Let's see both elements more in details.
Choosing the correct JVM heap size
Java objects are created in Heap; each heap is divided into three parts or generations for sake of garbage collection in Java. These are called as Young generation, Tenured or Old generation, and Permanent area of heap.
New Generation is further divided into three parts known as Eden space, Survivor 1, and Survivor 2 space. When an object is first created in heap, it gets created in new generation inside Eden space, and after a subsequent minor Garbage collection if the object survives, it gets moved to survivor 1, and then to Survivor 2 before the major garbage collection moved that object to Old or Tenured generation.
Permanent generation of Heap or Perm Area of Heap is somewhat special and it is used to store meta data related to the classes and methods in JVM; it also hosts String pool provided by JVM.
In order to tune the JVM, you should choose a correct ratio between young generation (where objects are initially placed after instantiation) and the tenured generation (where old living generations are moved).
Note: For most Java Enterprise applications, the correct ratio between the young generation and the tenured generation ranges between 1/3 and close to 1/2.
The appropriate max heap size can be determined by testing your application with a peak load for a consistent time. Once you have determined the peak of memory demanded by your application, you can allow an extra 25-40% additional maximum heap size, depending on the nature of your application.
As far as it concerns, the initial heap size, a good rule of thumb is to set it to be the same as the maximum heap size. This increases predictability and avoids the need to allocate memory to expand the heap. This is particularly useful for production environment, while developers (who have limited resources) might choose a smaller initial heap size.

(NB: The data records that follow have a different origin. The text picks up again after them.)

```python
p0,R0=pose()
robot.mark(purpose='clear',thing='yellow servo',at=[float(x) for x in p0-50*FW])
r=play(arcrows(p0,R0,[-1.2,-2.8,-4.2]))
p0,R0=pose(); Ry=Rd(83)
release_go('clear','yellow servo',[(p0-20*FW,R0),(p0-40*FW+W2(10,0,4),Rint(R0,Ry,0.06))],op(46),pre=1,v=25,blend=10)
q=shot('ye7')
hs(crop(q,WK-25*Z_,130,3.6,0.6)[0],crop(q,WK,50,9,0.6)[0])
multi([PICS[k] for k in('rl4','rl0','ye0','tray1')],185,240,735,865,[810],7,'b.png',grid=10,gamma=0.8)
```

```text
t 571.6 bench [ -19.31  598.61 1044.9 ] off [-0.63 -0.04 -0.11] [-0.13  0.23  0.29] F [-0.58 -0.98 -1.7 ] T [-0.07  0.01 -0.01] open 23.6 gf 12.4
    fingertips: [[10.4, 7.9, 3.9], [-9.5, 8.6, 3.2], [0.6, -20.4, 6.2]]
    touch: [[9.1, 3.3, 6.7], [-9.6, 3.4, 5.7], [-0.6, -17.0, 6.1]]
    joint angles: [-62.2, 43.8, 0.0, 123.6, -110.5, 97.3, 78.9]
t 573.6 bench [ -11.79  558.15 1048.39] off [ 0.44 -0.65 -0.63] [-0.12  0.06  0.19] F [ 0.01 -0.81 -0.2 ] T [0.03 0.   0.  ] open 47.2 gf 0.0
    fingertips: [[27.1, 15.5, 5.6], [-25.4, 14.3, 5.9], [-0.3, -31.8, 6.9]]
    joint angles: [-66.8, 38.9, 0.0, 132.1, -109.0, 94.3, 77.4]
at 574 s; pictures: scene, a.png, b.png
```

Keep this suggested configuration as a reference for smaller environments and also for larger ones:
$ java -Xmx1024m -Xms1024m -XX:MaxNewSize=448m -XX:NewSize=448m -XX:SurvivorRatio=6 $ java –Xmx2048m –Xms2048m -XX:MaxNewSize=896m -XX:NewSize=896m -XX:SurvivorRatio=6
Tuning the garbage collector
Garbage collection is a mechanism provided by Java Virtual Machine to reclaim heap space from objects, which are eligible for Garbage collection.

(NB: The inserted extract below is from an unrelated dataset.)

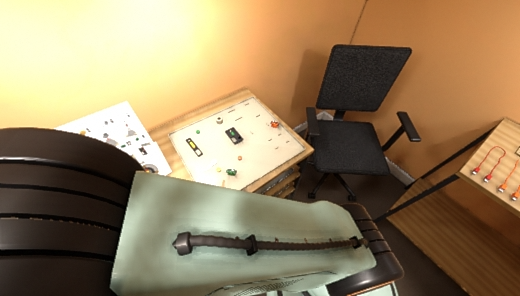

An object becomes eligible for Garbage collection or GC if it is not reachable from any live threads or any static references. In other words, you can say that an object becomes eligible for Garbage collection if all its references are null.

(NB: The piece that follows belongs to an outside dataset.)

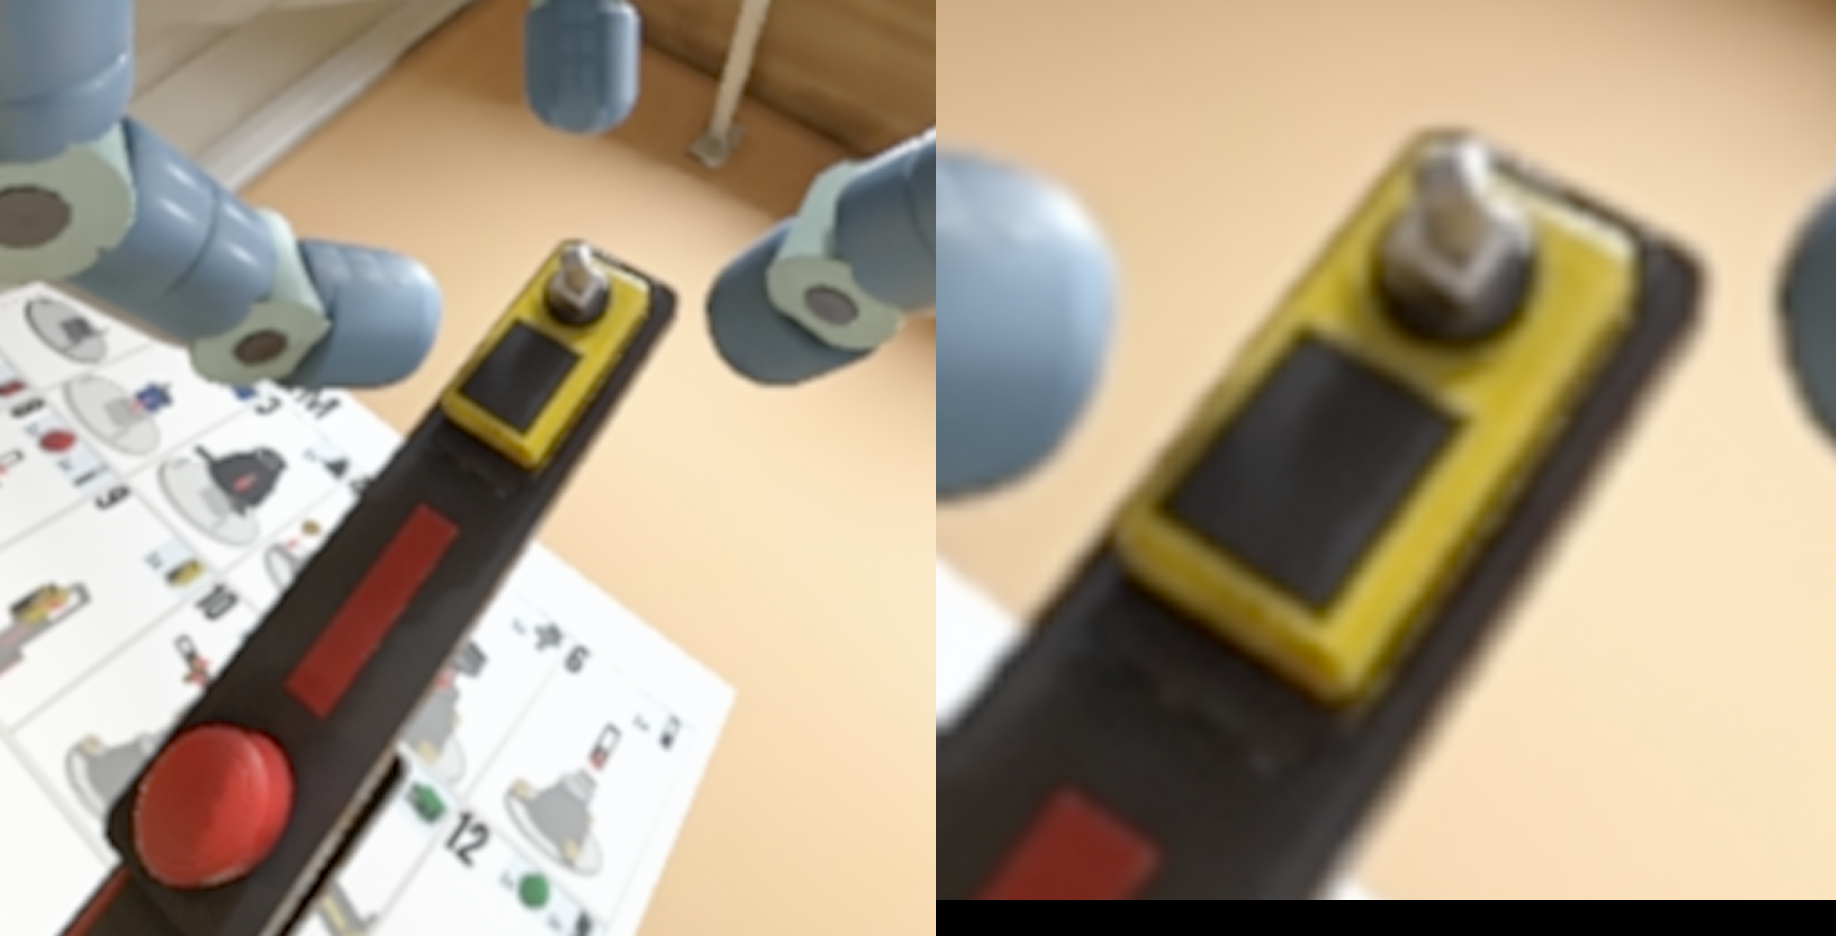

Choosing the correct Garbage collector algorithm is a key (but often overlooked) factor which plays an important role in reaching your service level requirements. There are several garbage collectors available as:
• Serial collector (-XX:+UseSerialGC): It performs garbage collector using a single thread which stops other JVM threads. This collector is fit for smaller applications; we don't advice using it for Enterprise applications.
• Parallel collector (-XX:+UseParallelGC): It performs minor collections in parallel and because J2SE 5.0 can also perform major collections in parallel (-XX:+UseParallelOldGC). This collector is fit for multiprocessor machines and applications requiring high throughput. It is also a suggested choice for applications which produces a fragmented Java heap, allocating large-size objects at different timelines.
• Concurrent collector (-XX:+UseConcMarkSweepGC): It performs most of its work concurrently using a single garbage collector thread that runs with the application threads simultaneously. It is fit for fast processor machines and applications with a strict service-level agreement. It can be the best choice, also for applications using a large set of long-lived objects live HttpSessions.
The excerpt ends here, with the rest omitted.